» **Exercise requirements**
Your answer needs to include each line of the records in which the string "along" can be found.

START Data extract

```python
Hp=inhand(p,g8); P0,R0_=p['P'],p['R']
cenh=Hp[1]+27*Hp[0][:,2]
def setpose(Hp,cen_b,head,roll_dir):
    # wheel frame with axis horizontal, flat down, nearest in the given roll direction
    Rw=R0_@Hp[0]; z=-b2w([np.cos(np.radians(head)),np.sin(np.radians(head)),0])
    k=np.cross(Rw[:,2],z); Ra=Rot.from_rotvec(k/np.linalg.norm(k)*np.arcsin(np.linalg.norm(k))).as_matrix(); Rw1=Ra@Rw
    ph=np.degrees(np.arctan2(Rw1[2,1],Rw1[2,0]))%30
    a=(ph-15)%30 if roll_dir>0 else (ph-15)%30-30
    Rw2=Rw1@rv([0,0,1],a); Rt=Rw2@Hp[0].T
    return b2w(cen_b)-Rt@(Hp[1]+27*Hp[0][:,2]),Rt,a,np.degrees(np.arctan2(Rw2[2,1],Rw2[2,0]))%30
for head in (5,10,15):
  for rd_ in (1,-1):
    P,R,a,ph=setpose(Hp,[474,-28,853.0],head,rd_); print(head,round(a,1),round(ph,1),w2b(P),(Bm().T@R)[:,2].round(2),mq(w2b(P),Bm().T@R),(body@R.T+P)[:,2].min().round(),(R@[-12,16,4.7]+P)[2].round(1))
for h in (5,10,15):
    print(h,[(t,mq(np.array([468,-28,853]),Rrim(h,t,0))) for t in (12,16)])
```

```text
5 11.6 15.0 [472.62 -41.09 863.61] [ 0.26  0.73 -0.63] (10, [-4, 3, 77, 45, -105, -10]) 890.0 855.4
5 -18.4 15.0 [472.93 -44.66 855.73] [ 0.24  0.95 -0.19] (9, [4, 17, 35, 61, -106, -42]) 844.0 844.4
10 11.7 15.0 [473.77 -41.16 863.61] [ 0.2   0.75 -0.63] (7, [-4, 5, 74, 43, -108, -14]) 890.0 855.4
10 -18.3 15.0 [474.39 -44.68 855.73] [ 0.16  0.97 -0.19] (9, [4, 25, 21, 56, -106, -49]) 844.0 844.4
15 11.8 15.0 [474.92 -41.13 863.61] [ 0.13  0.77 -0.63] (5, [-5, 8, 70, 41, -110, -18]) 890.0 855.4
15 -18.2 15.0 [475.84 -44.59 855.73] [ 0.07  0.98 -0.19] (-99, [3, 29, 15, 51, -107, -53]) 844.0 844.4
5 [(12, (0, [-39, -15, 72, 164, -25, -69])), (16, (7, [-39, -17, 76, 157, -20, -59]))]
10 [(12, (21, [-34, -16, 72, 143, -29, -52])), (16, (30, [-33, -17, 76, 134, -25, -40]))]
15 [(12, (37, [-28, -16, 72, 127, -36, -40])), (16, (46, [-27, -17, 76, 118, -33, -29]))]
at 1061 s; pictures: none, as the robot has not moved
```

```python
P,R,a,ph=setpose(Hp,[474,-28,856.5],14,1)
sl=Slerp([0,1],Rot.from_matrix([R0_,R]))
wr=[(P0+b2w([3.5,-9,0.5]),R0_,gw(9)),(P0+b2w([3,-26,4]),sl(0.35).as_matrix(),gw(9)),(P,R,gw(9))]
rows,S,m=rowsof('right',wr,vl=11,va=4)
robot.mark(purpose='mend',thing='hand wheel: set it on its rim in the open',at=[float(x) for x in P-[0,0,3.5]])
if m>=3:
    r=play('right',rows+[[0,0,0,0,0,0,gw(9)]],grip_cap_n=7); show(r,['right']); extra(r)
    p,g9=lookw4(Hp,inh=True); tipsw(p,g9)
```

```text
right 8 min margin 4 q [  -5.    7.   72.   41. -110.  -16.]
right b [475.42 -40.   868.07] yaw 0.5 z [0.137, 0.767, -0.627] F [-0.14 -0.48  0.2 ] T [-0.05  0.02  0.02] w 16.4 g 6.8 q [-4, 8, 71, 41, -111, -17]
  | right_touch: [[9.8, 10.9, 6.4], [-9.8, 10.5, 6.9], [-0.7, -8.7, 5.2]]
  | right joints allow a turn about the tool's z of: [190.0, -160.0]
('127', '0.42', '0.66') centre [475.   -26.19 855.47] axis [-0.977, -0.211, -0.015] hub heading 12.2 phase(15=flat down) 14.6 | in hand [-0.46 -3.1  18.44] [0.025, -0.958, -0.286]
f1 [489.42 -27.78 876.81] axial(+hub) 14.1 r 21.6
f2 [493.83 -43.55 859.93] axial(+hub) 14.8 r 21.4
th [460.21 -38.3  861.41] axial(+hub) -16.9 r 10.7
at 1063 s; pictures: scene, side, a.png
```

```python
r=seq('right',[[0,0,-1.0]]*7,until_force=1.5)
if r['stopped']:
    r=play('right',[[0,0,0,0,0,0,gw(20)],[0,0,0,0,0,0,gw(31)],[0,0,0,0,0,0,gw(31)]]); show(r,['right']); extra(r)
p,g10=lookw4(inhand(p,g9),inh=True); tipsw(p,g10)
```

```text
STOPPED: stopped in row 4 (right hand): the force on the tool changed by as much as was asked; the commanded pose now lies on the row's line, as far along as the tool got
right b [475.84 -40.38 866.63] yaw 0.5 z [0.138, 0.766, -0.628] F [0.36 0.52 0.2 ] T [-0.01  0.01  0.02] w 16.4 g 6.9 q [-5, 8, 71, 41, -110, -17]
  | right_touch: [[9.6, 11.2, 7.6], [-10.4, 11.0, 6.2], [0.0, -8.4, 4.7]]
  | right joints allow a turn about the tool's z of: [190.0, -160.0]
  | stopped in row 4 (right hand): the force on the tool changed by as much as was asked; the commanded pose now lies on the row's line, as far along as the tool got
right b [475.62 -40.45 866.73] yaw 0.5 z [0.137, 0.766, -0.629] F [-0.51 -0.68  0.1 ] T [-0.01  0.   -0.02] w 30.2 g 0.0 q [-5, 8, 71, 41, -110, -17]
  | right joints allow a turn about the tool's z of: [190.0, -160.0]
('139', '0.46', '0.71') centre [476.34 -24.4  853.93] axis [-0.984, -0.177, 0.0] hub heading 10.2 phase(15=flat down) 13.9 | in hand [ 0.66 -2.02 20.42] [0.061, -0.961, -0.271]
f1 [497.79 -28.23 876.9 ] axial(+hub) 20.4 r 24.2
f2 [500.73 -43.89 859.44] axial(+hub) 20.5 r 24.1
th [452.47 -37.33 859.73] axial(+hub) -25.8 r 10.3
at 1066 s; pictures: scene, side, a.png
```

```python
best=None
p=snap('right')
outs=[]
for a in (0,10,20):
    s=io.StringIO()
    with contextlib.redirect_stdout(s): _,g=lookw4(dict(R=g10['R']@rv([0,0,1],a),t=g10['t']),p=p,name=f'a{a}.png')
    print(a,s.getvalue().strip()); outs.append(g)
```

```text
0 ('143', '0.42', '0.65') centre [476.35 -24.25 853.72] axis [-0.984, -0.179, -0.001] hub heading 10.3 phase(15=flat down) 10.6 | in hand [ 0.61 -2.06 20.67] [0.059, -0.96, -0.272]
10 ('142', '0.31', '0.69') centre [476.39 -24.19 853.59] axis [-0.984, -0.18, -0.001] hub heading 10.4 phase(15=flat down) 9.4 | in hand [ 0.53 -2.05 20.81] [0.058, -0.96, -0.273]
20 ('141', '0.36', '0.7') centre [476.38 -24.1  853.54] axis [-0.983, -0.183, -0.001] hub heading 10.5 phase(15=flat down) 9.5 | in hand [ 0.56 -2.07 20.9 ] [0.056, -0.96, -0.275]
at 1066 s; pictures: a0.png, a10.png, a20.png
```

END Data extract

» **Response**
STOPPED: stopped in row 4 (right hand): the force on the tool changed by as much as was asked; the commanded pose now lies on the row's line, as far along as the tool got
  | stopped in row 4 (right hand): the force on the tool changed by as much as was asked; the commanded pose now lies on the row's line, as far along as the tool got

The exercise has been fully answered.